Nature Photon. http://go.nature.com/qKGoRO (2012)
How many electrons can be kicked out of a xenon atom by an intense X-ray pulse? It seems the answer is more than theory would allow. Benedikt Rudek and colleagues have found unexpectedly highly charged xenon ions created in photo-ionization experiments using an X-ray free electron laser — the Linac Coherent Light Source (LCLS) at the SLAC National Accelerator Laboratory.

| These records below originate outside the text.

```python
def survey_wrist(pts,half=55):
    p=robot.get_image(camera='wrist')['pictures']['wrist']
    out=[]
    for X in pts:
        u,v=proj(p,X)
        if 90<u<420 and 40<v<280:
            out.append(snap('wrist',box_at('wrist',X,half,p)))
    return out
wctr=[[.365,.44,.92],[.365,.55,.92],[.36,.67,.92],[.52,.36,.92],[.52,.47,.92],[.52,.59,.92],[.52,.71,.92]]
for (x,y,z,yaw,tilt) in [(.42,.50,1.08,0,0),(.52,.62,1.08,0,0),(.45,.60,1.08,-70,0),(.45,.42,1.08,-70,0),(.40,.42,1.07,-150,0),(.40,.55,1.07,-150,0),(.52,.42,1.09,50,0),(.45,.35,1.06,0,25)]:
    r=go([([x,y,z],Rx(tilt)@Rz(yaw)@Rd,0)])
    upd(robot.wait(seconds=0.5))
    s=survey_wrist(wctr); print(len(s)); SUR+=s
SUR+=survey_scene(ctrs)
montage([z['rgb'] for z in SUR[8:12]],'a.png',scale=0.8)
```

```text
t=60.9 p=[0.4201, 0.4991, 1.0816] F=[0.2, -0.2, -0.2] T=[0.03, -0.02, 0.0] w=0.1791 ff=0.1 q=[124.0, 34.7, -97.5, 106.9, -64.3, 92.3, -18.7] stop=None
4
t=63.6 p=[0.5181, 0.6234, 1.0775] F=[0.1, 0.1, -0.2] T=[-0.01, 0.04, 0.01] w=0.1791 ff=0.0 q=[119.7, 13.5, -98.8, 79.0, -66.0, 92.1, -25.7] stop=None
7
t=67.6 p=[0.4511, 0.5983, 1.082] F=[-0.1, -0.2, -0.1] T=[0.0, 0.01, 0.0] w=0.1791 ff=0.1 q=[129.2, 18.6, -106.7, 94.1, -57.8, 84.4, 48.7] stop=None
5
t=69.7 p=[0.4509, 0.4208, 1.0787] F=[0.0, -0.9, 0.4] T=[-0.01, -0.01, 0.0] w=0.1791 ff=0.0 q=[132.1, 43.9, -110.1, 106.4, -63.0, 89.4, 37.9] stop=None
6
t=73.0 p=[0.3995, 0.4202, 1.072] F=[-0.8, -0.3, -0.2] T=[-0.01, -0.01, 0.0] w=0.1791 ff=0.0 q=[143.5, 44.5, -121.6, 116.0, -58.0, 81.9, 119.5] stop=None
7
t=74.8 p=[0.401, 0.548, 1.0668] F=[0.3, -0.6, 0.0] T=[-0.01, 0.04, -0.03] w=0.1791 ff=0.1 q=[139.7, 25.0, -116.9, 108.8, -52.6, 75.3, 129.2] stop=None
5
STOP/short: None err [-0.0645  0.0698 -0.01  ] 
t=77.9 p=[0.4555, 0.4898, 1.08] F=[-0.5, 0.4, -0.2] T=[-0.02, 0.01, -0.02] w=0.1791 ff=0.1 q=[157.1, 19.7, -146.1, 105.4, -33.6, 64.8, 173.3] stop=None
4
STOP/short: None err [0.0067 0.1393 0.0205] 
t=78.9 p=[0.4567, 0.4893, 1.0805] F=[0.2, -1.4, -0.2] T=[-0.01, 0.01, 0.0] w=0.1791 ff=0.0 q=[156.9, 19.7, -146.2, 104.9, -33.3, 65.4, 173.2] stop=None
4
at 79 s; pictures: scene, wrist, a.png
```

A short 1.5-keV X-ray flash can eject up to 36 electrons from a xenon atom — that is, two thirds of the total number. However, a sequential ionization process of one-photon absorption steps would only account for the ejection of 26 electrons, and at 2 keV an ionization limit of 32 electrons is supported by both theory and observations. From a comparison of experimental data with new calculations, Rudek et al. suggest that a previously unknown absorption mechanism — transient and resonance-enhanced — is responsible for the generation of the unusually highly charged ions, explaining why this occurs only at a certain energy.
Rudek and colleagues predict that transient resonance-enhanced absorption is in fact a general mechanism for the intense X-ray-induced ionization of heavy atoms — which could have implications for the creation of very highly charged dense plasmas and the diffractive imaging of samples containing heavy atoms.